Chilton reached this conclusion through two studies, one of which was published in the journal BMC Genetics and will be published this month in the British Journal of Nutrition. He looked at 329 healthy people and an additional 395 diabetic patients, and found that in their samples, African Americans had much higher blood levels of dangerous "long chain" omega-6 fatty acids than did those of European descent. At the same time, he found that African Americans were more likely to carry the efficient converter genes compared with Americans of European ancestry sampled from the same geographic regions.

He bolstered this by looking at catalogs of genetic information taken from different world populations, including one called HapMap and another called the Human Genome Diversity Panel. The latter included individuals from Africa, where Chilton found almost all had two copies of the efficient converter gene (we all carry two copies of most of our genes).

In the U.S. samples, he found that close to 80 percent of African Americans and only 45 percent of white Americans carried two copies of the efficient converter genes.

While there are several reasons for such differences across populations, Chilton said it might come back to evolution.

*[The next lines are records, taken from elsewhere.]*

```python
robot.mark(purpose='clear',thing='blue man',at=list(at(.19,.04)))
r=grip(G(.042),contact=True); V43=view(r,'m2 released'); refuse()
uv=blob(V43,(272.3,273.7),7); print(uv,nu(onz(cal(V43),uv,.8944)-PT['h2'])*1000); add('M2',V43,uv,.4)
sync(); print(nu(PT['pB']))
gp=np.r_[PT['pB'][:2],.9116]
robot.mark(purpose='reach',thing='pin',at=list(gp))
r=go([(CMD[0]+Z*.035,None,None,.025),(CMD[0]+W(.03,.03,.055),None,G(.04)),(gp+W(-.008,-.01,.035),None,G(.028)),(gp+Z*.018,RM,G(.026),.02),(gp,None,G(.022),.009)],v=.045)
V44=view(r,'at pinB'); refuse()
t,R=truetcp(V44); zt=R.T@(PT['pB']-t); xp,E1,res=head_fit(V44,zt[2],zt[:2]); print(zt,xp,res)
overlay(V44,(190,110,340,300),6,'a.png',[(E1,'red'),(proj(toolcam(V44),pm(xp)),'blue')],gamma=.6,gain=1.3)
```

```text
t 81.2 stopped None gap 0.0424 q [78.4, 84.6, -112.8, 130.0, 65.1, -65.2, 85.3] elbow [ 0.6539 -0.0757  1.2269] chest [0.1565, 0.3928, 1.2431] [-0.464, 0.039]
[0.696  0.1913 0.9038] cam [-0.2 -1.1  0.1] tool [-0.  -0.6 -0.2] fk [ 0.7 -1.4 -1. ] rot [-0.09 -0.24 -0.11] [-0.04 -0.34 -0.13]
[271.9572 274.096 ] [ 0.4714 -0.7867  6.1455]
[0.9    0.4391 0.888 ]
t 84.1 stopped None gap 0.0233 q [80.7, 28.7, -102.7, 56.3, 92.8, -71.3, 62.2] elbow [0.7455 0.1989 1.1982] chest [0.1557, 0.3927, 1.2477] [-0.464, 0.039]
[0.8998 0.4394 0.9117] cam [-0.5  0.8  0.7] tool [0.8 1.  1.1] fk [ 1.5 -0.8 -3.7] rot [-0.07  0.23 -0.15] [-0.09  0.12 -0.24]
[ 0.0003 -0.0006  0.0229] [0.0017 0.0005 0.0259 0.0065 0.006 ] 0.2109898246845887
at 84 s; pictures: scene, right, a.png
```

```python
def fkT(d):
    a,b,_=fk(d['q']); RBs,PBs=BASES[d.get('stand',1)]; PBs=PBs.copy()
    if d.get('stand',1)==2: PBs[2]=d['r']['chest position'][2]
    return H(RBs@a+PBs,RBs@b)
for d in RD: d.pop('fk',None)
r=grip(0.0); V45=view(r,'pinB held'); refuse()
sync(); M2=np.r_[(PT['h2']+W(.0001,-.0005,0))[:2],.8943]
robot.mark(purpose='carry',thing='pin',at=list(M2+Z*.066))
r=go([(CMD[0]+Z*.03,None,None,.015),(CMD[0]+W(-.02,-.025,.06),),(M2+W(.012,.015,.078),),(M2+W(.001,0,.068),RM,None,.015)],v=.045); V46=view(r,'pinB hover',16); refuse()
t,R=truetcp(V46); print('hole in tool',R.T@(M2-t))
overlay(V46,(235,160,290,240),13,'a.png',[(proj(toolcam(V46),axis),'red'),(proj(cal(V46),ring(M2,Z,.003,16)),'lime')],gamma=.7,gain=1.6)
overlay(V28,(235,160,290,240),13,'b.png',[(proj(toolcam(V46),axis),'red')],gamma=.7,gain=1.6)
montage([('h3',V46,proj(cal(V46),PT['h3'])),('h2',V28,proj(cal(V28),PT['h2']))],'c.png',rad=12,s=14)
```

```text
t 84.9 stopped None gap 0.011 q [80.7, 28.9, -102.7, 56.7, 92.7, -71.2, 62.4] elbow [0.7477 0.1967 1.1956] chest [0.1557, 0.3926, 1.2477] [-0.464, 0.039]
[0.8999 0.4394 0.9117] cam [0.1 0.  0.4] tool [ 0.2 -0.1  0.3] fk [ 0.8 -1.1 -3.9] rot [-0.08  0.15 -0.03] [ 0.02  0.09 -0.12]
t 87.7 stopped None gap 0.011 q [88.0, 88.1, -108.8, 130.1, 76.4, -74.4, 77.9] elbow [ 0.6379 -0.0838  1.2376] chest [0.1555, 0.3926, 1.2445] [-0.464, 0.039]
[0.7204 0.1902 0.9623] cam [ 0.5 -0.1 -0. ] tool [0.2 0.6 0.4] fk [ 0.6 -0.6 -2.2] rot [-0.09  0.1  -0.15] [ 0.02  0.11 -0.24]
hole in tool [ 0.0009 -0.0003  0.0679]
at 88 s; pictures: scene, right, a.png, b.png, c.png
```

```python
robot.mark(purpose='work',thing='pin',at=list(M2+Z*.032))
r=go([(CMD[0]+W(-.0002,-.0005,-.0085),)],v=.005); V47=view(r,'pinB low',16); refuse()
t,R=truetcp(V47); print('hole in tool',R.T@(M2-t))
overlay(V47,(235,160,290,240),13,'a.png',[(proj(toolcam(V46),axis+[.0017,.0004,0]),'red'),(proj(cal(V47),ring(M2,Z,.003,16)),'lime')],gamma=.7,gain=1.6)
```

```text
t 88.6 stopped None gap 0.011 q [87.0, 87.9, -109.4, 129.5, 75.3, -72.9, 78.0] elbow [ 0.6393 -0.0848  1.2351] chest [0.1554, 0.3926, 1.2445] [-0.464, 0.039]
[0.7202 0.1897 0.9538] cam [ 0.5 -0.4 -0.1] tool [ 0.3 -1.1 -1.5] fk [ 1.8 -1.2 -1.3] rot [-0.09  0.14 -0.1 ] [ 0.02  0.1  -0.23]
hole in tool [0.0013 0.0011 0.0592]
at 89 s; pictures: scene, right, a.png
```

During the time when all humans lived in Africa, it was crucially important to make all the "long chain" forms of omega-3 and omega-6 fats from plant sources, since meat and fish might not have been reliable sources of food.

Then, around 50,000 years ago, some people moved into Europe, Asia, and points beyond, where the food supply changed dramatically. People can get complete, ready-to-use omega-3 fats from fish and from animals that eat fish, so the need to do this fat conversion would have lessened. The pressure to have good converter genes would have been even less for those who raised animals and had a steady source of animal fats.

A similar food-related genetic difference among living people involves the enzyme that breaks down the milk sugar lactose, allowing some people to drink milk without getting sick. "These traits quite closely mirror each other," Chilton said.

Until about 7,000 years ago, everyone was lactose intolerant, the latest estimates show. But in certain groups who were raising cattle, a new gene linked to breaking down lactose spread fast.

Chilton says he'd like to apply this new understanding of genetics and dietary needs to combating malnutrition and disease in Africa. There, many children suffer poor brain and immune system development because their diets are all starch and almost no fats or proteins. Malnutrition, he said, is not just about starving, but about starving for crucial nutrients. "My dream is to create therapeutic foods for malnourished children."

Since most African children are good converters, supplements with flaxseed oil, with the building blocks of omega-3's, might work just as well as fish or fish oil, and much more cheaply. In contrast, fish or fish oil might be required for children in Asia and Central America, where fewer have the genes needed to convert flaxseed oil to these essential nutrients.

The right supplements could help them build up better immune systems, as well, which could provide protection from HIV and tuberculosis, Chilton said.

The trouble here in America is that the typical diet is bloated with omega-6 fatty acids.

These used to make up about 1 percent of the total calorie intake in the early 20th century, but that's ballooned to almost 10 percent thanks mostly to the explosion of corn and soy oils, both in food and in animal feed.

Chilton made waves several years ago when he showed that farmed tilapia, which is mostly fed with cheap, omega-6-rich commodities, has very little of the omega-3 fatty acids that are supposed to make fish a good nutritional choice. In terms of fats, he said, they are worse than several kinds of meats that are considered bad.

To Chilton, the other important application will be in more personalized dietary recommendations, or in the meantime, more inclusive ones. "Most recommendations are made based on available information and that comes from one population, typically Caucasian populations," he said. "We can't continue to do that. We're too diverse."